K Vitamini: Danimarkalı araştırmacı Dam, 1934 yılında civcivleri yağsız gıdâlarla beslediği zaman
onlarda C vitaminine bağlı olmayan bir kanama istidadı gördü. Değişik besinlerle beslenince kanama
istidadının düzeldiğini gördü. Bu bozukluğu düzelten aktif maddeye K vitamini (Koagulasyon=
Pıhtılaşma Vitamini) adını verdi. Bu araştırmacı 1939 yılında bu maddeyi saf olarak da elde etti.
Özellikleri: Tabiî kaynaklarda K1 ve K2 olmak üzere iki çeşit K vitamini vardır. K vitamininin ikisi de bir
naftokinondur. K1 vitamini bitkilerde bulunur ve filokinon ve filomenadion şeklinde adlandırılır. K1
vitamininin kimyâda adı, 2-metil-3-fitil-1,4-naftokinondur. Yeşil yapraklarda bulunur. Erime noktası
yaklaşık -20°C olan sarı yağımsı bir maddedir. K2 vitamini ise kokuşmuş balık unlarından elde edilmiş
olup bir grup menakinonlar ve bakteriler tarafından üretilir. 53,5-54,5°C’de eriyen sarı kristalimsi bir
maddedir. Kimyâda 2-metil-3-difarnizel-1,4-naftakinon şeklinde adlandırılır ki bu K2 (30) olarak bilinir.

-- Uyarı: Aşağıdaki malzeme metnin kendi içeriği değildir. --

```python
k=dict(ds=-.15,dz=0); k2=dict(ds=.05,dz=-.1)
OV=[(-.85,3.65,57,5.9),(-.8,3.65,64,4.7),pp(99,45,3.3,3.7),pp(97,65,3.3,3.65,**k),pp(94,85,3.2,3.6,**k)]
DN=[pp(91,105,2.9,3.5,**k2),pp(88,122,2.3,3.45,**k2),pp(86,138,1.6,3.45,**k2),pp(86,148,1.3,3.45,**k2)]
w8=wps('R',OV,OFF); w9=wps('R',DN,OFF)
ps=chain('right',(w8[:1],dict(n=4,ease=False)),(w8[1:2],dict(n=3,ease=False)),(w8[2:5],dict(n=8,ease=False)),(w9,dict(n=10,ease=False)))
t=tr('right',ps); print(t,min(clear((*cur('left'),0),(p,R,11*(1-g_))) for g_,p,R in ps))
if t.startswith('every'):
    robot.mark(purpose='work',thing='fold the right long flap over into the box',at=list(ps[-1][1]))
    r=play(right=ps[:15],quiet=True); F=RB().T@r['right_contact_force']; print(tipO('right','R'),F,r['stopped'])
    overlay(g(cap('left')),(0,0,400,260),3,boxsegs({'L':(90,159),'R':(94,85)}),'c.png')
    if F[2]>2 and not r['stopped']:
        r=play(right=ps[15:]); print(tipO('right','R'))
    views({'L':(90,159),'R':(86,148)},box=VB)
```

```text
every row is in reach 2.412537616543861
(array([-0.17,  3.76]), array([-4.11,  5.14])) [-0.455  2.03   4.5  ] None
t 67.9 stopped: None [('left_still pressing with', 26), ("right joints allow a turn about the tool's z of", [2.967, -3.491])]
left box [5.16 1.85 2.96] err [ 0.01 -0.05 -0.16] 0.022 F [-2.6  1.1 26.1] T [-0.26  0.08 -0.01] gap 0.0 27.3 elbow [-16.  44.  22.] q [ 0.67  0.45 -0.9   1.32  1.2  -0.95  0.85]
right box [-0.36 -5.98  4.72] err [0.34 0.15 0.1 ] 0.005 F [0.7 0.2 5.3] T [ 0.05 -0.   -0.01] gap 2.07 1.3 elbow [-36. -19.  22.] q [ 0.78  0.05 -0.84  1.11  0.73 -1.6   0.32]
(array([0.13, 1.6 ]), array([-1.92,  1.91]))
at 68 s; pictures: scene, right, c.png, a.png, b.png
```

Karbon sayısına bağlı olarak K2 (35) ve K2 (45) vitaminleri de vardır.
K vitaminleri organik çözücülerin çoğunda ve yağda çözünür. Fakat suda çözünmez. K vitamini ısıya
dayanıklıdır. Pişirme sırasında kısmen parçalanır. Işığa çok hassastır. K2 vitamininin etkisi K1
vitamininin 2/3’si kadardır. K3 vitamini ise K1'den birkaç defâ daha etkilidir. K vitamininin tesiri
naftokinon halkasından ileri gelir.
K vitamini eksikliği: Sağlam bir insanda bu vitamin eksikliği pek görülmez. Çünkü alınan gıdâların
pekçoğunda K vitamini olduğu gibi ayrıca barsaktaki bakteriler de K vitamini üretirler. Yeni doğan
çocukların barsakları ve beslendikleri anne sütü siteril (mikropsuz) olduğundan bebeklerde K vitamini
eksikliği gelişebilir. Anne sütü K vitamini ihtivâ etmediği halde inek sütünde boldur. Bebeklerin
barsaklarında bakteriler meydana geldikçe K vitamini eksikliği düzelir. K vitamini eksikliği kanamaya
sebep olur. Geniş spektrumlu antibiyotik alanlarda, barsak florası bozulduğundan, K vitamini eksikliği
olur. Karaciğer yetersizliği olanlarda, safra yolları tıkanmış olanlarda, K vitamini yetersizliği olduğundan
takviye olarak bu vitaminin de verilmesi iyi olur.
K vitamini fazlalığı: K vitamini fazlalığı sonucu aşırı bir kan pıhtılaşması ve tromboza eğilimi meydana
geldiği tespit edilmemiştir. K vitamini fazla olarak şırınga edilirse bulantı ve bâzan da kusma görülür.
Fazlalığının karaciğerin vazifelerini bozma ihtimali vardır. Emniyetli olması bakımından, özel haller
dışında, erişkinlerin günde 10 mg’dan fazla K vitamini kullanmaması iyi olur.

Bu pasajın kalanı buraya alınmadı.